Passion and Fantasy through the Photographic Lense

Friday, Feb 7 – 21, 2020

1000 W. North Ave
3rd Fl.
Chicago, IL 60642

Madron Gallery presents Passion and Fantasy through the Photographic Lense, now on view through February 21, 2020. Three different generations of photographers – Stan Malinowski (b. 1936), Marc Hauser (1953 - 2019), and Nicholas Azzaro (b. 1982) — explore the 1980s, capturing fashion, travel, and human fantasies.

The 1980s was a decade with the mindset of more is more. It was an eclectic time, especially for fashion, featuring bold styles, colors, and accessories. After working as an in-house photographer for Playboy, Stan Malinowski captured the birth of the "supermodel", photographing models that defined the decade such as Andie MacDowell, Iman, Christie Brinkley, and Janice Dickinson. Using both color and black and white film, Malkinowski creates images of pure passion and fantasy with dramatic landscapes, wild life, big cities, color, and the female form.

Nicholas Azzaro, inspired by Malinowski’s work, captures a contemporary interpretation of 1980s fashion photography. Layered belts, chunky jewelry, tracksuits, spandex, miniskirts, high heels, and fur are on full display with dramatic lighting, mixed with monochromatic backdrops in the studio and abstract and bold street scenes.  Azzaro’s photographs are a sweet valentine to the bold fashion of the 1980s.

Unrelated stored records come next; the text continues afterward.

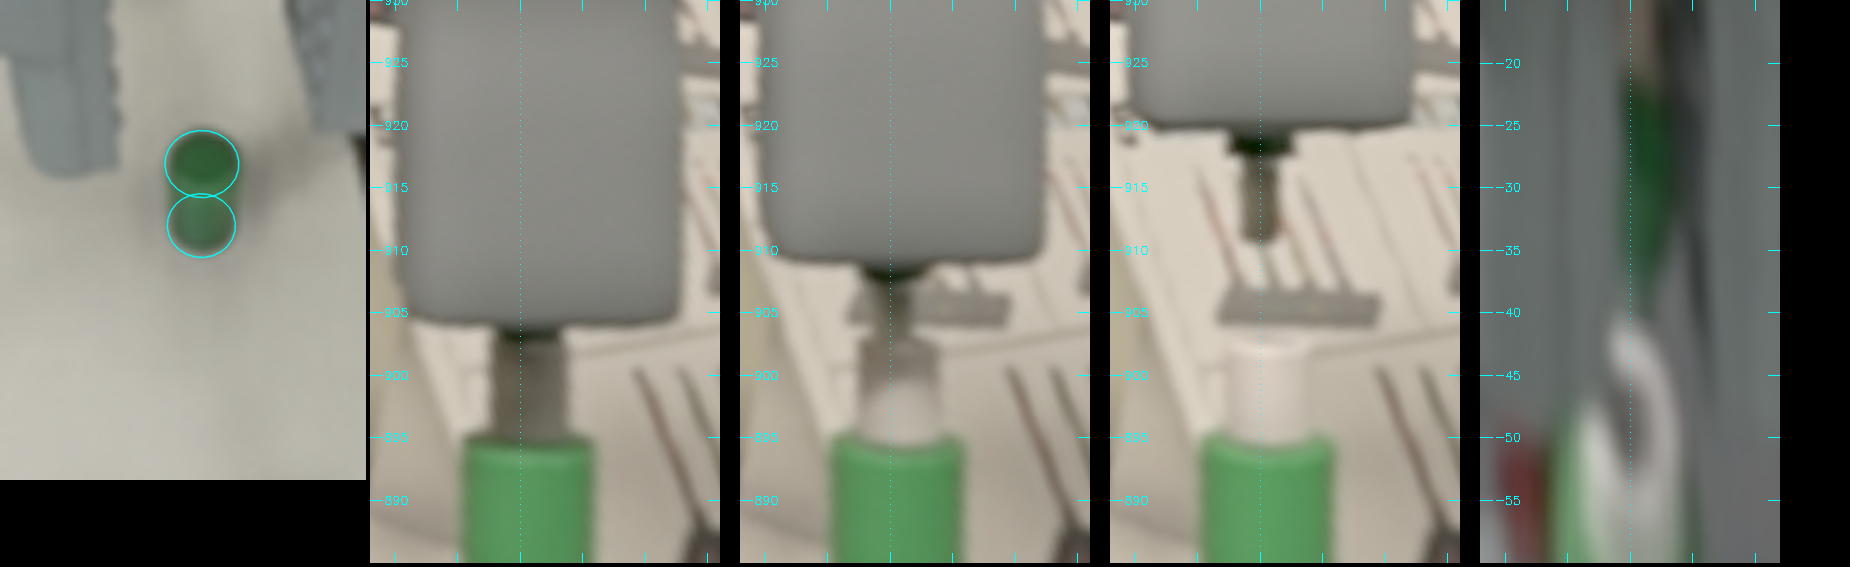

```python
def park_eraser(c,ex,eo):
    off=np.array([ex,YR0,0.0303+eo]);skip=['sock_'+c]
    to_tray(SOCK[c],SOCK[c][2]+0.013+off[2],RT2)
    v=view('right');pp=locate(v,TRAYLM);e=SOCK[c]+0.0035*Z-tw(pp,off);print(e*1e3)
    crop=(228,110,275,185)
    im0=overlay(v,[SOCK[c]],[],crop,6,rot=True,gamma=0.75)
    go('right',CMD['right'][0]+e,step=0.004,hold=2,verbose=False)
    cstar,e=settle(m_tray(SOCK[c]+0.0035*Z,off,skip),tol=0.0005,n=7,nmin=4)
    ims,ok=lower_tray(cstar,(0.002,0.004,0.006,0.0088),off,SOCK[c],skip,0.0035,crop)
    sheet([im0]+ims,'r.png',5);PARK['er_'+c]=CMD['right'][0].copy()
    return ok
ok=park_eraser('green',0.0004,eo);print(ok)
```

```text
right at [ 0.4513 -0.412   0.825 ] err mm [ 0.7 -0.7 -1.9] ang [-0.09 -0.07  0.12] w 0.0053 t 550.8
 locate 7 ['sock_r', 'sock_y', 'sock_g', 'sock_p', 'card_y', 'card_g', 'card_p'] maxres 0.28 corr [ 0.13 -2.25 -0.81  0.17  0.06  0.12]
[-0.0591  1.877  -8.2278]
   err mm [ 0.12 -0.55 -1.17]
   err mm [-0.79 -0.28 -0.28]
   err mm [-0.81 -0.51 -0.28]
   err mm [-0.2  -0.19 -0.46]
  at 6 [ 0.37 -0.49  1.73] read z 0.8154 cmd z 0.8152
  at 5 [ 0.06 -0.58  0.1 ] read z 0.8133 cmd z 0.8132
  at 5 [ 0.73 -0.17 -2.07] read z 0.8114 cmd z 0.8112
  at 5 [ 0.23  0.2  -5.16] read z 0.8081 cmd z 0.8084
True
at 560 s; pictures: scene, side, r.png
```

At the age of 13, Marc Hauser received his first Brownie camera. Soon after, his natural talent was discovered, leading to an apprenticeship at Playboy magazine at the age of 14.  Known for his black and white commercial photography of celebrities such as Patti Smith, John Mellencamp, and Michael Jordan, as well as his flamboyant personality and brazen self-promotion, Hauser’s nostalgic perspective of Cuban life in the 1980s explores a softer, quieter side of the photographer. Photographed during a time when US citizens were not allowed to visit Cuba, Hauser’s street photography with its sepia toned prints capture a forbidden culture and its people. Intimate in nature the photographs express a range of emotions including joy, romance, nostalgia, longing, comedy, and sadness.

Madron Gallery proudly offers an extensive inventory of American paintings, drawings, and prints from 1890–1940, as well as a collection of modern and contemporary art from local artists.